Some of the more common types of temperature sensors used in our trade are thermocouples, resistance temperature detectors (RTD), negative temperature coefficient (NTC) thermistors, and transistors. Some may look similar when encased in a particular housing, but they all are quite different and cannot be interchanged.

Thermocouples are sensors that generate a very low dc voltage. They are made of two dissimilar metals in contact with each other. A voltage is created across this junction which is proportional to the junction’s temperature. The “type” of thermocouple describes the metals used to make the junction, e.g., a J-type thermocouple uses iron in one wire and a copper/nickel alloy in the other. The higher the temperature, the higher the voltage produced by the thermocouple.

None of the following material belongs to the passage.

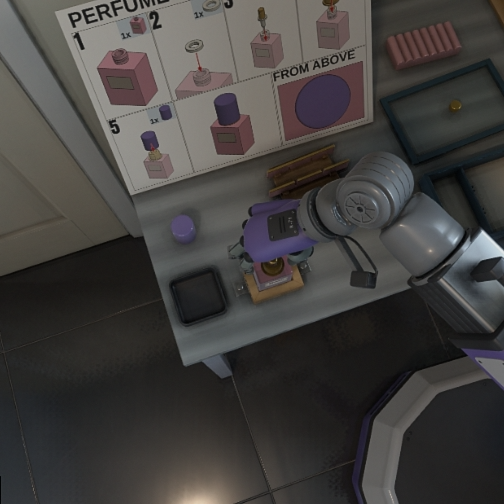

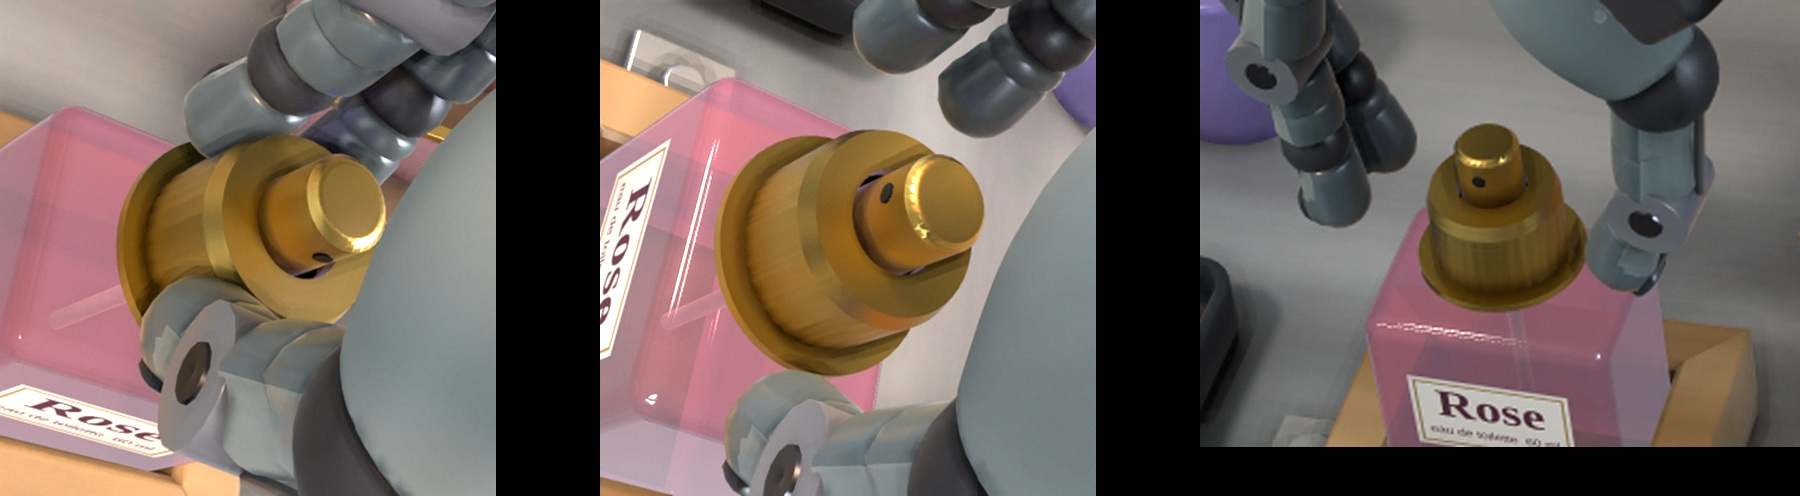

There are two steps that can be used to check a thermocouple:

1. Check for a short between the terminals, and

2. Make sure that voltage tracks with the temperature.

Short Checking

The first test can be performed with an ohmmeter. A good thermocouple should have a low resistance reading. If you see more than a few ohms, you probably have a faulty thermocouple.

Voltage Tracking

The second test requires a meter that can measure down to tenths of millivolts. Connect the meter to the terminals of the thermocouple. Grabbing the end of the thermocouple should cause the voltage to increase slightly. As you release the junction, the voltage should drop.

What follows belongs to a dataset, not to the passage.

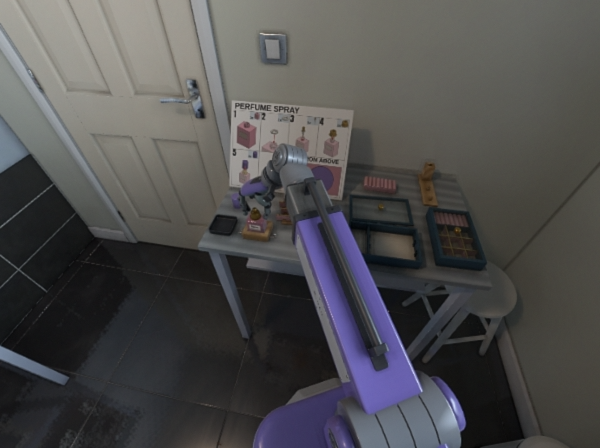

An RTD is a sensor that will exhibit a change in resistance with a change in temperature. Most RTDs are simply wire-wound or thin-film resistors made of wire with a known resistance-versus-temperature relationship. Platinum is one of the most widely used materials for RTDs. The relationship between an RTD’s resistance and the surrounding temperature is highly predictable, allowing for accurate and consistent temperature measurement. By supplying an RTD with a constant current and measuring the resulting voltage drop across the resistor, the RTD’s resistance can be calculated, and the temperature can be determined.

Thermistors

Thermally sensitive resistors (thermistors) are similar to RTD’s; they are electrical resistors whose resistance also changes with temperature. Thermistors are made of semiconductor material. The resistance of the NTC thermistor decreases with an increase in temperature. The temperature-versus-resistance curve tends to be extremely nonlinear when compared to the RTD’s temperature-versus-resistance curve, which is more linear.

Both RTDs and thermistors can be tested by measuring the resistance value of the sensor at a known temperature. Compare the measured temperature/resistance to the temperature/resistance supply for the manufacturer. If there is a deviation between the measure resistance and the charted resistance, the sensor is likely defective.

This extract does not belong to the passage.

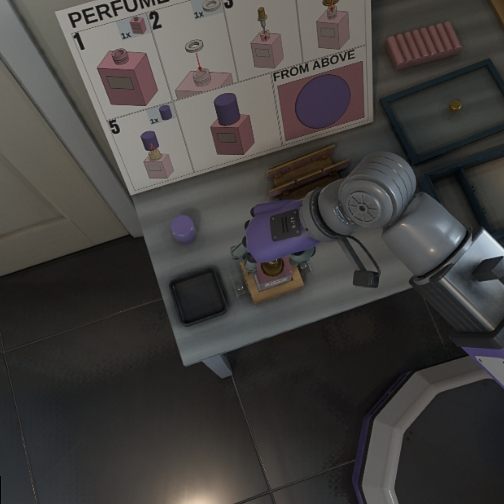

Certain transistors can also be used to measure temperature. They will generally produce a fairly linear millivolt output with a change in the surrounding temperature. Some transistors will provide a 10 millivolt dc change in their output per 1˚F change in temperature. They can be tested by measuring the output voltage at a known temperature and comparing the measured values to the values supplied by the manufacturer. If there is a deviation, the sensor is defective.

When it comes to testing a temperature sensor, it is best to know the sensor type. And when the sensor needs to be replaced, it is generally best to use the OEM sensor. This reduces the probability of selecting the wrong sensor type.